大约真是富养起来的女子,皇后虽然已近四十,但通体白如玉,便是连袖口半隐半藏的一截腕臂,乍一看都仿若水波潋滟下天光增色的藕段,玉汝妆成宛如烟,望之雍容华贵,高雅从容。
平心而论,她不是小林氏那种纯情如白色茶花的腻色,主要是前庭真的很饱满,颊畔又均匀,并不是常见的那种鹅蛋美人脸,且五官温婉,并不深刻,尤其是鼻尖微微若塌,下颌线条疏圆且柔和,比之那些若雕刻而出的美人尖并不抓人心扉,但就是这样比普通多了一层温婉的五官整体搭配出来,却出现了另外一种分外协调和大气的感觉,远看似画,近看如烟,一双沉沉的眸子又透着碧波轻潋的流转,锦盈只觉便是山涧叽喳的喜鹊,在她面前也仿佛有了几分超然世俗之外的灵气。
“这位便是唐国公家的五姑娘吗?快近前来,让本宫看看。”
锦盈只觉脑袋嗡的一声,接着便近乎同手同脚地被身边伺候的女官扶着向前走了十几步,转眼已来到了皇后下首的红漆朱台前。
皇后细细打量一番,握着她羸弱的肩膀,转头对小林氏道:“表妹妹真是有福气的,这样水灵如玉的丫头,怕是全洛阳城中打着灯笼也难找。”
锦盈的外祖母是先皇亲叔柏郡王的嫡亲女儿,皇帝有时私下也会唤她为表姑,那这位在老郡主膝下长大的心爱次女,自然也算作了皇帝的表妹,皇后是以也这样唤她。
未及小林氏回复,锦盈便鬼使神差的羞涩道:“哪里!哪里!得是多亏了咱们林家的底子好!”她自觉这句话是肺腑之言,且说在这里顺理成章,诚然她是从老爹那继承了部分美貌的基因,但到底女孩肖母,男人的轮廓再是深邃,那也是朝着阳刚张扬的方向去发展,女孩或是清秀,或是温婉,自然是随母亲的多。
这一句说出,整个偏殿一静,锦盈正在一头雾水,突然面前噗嗤一声,皇后咬嘴笑了出来,端庄的安皇后,身体后仰,直笑的花枝乱颤,连迤逦修长的眼尾处都笑出了红韵。
小林氏和各位官阶较高的女官们也是个个忍俊不禁,或是捂嘴或是嗔怪,十分地笑靥如花。
安皇后以锦帕揩去眼角笑出的泪痕,轻点了下她的额头,假作嗔怪,眸中却笑意十足道:“你这小人儿,真是个实诚的孩子,我还道你得跟我客气一下,哪知自认美貌的速度竟这样快!”殿内笑声若船桨起杆破风而出的风浪,齐齐自殿门向外飘出甚远。
小林氏笑了几个来回,这才想起什么似的缓缓上前,柔柔拜了一拜,言笑晏晏道:“娘娘莫怪!这丫头性子疏朗,是想什么便说什么,也就是在娘娘这里了,若是出门了,让人听到,定是要笑话的。

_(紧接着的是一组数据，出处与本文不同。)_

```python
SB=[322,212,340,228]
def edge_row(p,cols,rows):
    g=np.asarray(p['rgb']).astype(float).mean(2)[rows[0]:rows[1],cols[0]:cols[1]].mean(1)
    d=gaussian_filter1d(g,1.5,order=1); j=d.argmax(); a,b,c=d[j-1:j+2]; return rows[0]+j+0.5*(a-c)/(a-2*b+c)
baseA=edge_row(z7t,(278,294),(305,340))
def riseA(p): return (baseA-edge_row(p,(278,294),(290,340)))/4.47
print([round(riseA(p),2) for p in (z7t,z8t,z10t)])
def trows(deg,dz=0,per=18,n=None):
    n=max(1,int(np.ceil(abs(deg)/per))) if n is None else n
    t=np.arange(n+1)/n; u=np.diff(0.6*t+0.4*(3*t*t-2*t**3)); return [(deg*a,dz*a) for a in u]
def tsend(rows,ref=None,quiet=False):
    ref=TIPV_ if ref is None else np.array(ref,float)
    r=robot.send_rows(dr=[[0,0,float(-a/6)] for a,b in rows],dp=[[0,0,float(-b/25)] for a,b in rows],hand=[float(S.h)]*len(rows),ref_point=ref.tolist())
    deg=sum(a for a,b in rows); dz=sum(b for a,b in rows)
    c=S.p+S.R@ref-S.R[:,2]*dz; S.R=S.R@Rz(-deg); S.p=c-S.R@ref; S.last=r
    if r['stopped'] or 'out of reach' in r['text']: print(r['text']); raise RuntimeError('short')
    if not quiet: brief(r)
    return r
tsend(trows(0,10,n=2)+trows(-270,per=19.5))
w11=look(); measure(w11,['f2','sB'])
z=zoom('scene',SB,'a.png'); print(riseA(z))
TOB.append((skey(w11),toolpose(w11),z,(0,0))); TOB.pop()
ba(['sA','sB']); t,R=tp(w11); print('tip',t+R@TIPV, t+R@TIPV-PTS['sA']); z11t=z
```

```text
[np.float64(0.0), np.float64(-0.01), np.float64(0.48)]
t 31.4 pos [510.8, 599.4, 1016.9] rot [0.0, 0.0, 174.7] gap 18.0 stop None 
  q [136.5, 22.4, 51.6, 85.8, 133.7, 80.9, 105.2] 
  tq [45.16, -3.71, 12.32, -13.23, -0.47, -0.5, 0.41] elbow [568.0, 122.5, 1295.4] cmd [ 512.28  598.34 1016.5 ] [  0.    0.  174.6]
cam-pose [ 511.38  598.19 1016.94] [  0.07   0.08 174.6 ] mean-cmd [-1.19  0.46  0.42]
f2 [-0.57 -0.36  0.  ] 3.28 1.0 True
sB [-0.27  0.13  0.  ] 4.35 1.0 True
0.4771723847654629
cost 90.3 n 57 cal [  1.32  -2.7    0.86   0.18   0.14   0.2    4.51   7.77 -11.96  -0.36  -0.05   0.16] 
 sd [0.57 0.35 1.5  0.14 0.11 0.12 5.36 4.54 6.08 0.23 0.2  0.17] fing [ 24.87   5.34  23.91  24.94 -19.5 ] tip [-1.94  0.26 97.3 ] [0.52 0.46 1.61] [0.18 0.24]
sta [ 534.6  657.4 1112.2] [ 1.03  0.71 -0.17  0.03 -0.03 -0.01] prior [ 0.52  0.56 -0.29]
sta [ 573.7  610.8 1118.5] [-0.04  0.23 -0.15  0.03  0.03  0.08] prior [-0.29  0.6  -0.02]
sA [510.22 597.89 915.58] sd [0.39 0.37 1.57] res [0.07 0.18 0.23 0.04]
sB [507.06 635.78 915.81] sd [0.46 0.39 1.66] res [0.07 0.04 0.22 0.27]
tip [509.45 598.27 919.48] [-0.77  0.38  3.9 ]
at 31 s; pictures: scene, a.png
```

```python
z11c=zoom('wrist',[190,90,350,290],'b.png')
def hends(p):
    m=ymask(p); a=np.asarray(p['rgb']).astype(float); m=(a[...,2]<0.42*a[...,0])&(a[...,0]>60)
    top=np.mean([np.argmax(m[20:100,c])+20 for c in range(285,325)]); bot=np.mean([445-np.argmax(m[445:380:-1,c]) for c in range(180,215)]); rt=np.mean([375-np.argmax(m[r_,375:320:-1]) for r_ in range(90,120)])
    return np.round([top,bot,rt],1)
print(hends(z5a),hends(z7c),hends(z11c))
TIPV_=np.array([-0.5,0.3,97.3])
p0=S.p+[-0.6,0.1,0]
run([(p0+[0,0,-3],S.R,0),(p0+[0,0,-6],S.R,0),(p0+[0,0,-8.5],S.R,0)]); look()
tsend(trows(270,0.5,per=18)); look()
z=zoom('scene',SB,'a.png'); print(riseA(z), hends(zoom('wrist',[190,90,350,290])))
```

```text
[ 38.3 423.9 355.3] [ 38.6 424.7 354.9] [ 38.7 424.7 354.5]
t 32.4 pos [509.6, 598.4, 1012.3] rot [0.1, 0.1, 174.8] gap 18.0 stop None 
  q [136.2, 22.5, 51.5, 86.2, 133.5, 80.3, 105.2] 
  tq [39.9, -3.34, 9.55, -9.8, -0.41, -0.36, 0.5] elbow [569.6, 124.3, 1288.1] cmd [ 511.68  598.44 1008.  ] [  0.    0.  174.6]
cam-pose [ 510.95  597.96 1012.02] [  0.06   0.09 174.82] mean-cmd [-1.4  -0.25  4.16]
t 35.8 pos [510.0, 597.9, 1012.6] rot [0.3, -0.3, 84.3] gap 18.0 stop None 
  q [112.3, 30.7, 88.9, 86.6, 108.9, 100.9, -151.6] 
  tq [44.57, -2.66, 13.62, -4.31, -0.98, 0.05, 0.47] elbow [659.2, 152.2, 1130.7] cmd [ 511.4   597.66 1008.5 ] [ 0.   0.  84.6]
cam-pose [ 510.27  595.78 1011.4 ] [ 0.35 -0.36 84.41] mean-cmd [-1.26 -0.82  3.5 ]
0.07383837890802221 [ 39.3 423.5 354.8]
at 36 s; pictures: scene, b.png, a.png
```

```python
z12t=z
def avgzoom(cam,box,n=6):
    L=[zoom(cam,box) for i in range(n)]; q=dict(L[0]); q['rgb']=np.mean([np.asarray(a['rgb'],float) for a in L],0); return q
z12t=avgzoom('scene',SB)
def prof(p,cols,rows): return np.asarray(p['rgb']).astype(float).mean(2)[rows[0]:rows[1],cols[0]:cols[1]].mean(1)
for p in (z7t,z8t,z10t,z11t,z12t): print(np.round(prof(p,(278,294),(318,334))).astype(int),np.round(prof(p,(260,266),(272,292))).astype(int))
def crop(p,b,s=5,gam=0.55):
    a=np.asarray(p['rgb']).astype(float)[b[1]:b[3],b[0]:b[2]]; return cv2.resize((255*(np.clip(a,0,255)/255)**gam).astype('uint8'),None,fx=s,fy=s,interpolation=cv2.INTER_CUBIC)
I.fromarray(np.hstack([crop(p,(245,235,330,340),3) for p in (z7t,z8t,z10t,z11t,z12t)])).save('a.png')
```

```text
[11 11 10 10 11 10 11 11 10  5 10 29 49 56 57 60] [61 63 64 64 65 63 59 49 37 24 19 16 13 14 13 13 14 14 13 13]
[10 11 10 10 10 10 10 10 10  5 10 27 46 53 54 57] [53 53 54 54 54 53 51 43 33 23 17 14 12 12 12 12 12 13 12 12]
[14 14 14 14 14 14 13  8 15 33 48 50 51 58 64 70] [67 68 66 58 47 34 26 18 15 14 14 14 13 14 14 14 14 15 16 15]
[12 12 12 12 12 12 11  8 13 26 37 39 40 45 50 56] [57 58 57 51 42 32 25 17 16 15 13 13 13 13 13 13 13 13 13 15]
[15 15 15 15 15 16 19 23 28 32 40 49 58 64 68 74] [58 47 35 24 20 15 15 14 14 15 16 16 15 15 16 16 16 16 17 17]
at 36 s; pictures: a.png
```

”转头复又对着锦盈假作厉色,实却以帕子掩住口角,笑怪道:“盈姐儿,下次可不许这么实诚了,也不怕人家笑话!”话是如此说,但眼角的笑意却实打实地一点也掩藏不住。
锦盈脑门一个大大的问号——我已经很低调了呀,难道连实话也不准人说了!
.......
碧华宫耽搁的时间倒不是很久,等三人从巍峨的宫门乘着轿撵出来时,却也已至午时——不得不说,这九朝古都面积很是不小。
出来后换上自家宽敞的马车,锦盈将手炉放到腿上,轻依在黑漆大气的凭几上发呆。
看皇后的样子光风霁月,和气生财,便算是那太子尚未婚配,应当——跟她也没什么关系吧?差着四岁呢,等她再长两年,堂堂一国太子都成半个光棍的岁数了。
——古代婚姻摧残人啊,这么小便算剩男了!
至于那二皇子,岁数只会更大,再过两年定然也早娶妻生子了,按照唐老爹对她的疼爱,当也不至于让她去做个侧妃啊什么的,所以危险基本算是解除。如是这般想过之后,她那点子隐隐的担忧,便很快随着晃动的车驾烟消云散了。
如此又过了几日,迎来了老郡主六十岁的大寿。本来按照唐玠的心意,早就想携着妻女去一趟岳家,但他心头存着气,近日又为了迎接封诰忙得脚不沾地,是以总是自主地将这日子拖了又拖,而今居然拖到了岳母的寿宴之上,心下也觉得甚是不该,加之,长女婉凝的婚事,实在是不宜再含糊了,于是他只好告假了一日,携家带口浩浩汤汤朝着清河府而来。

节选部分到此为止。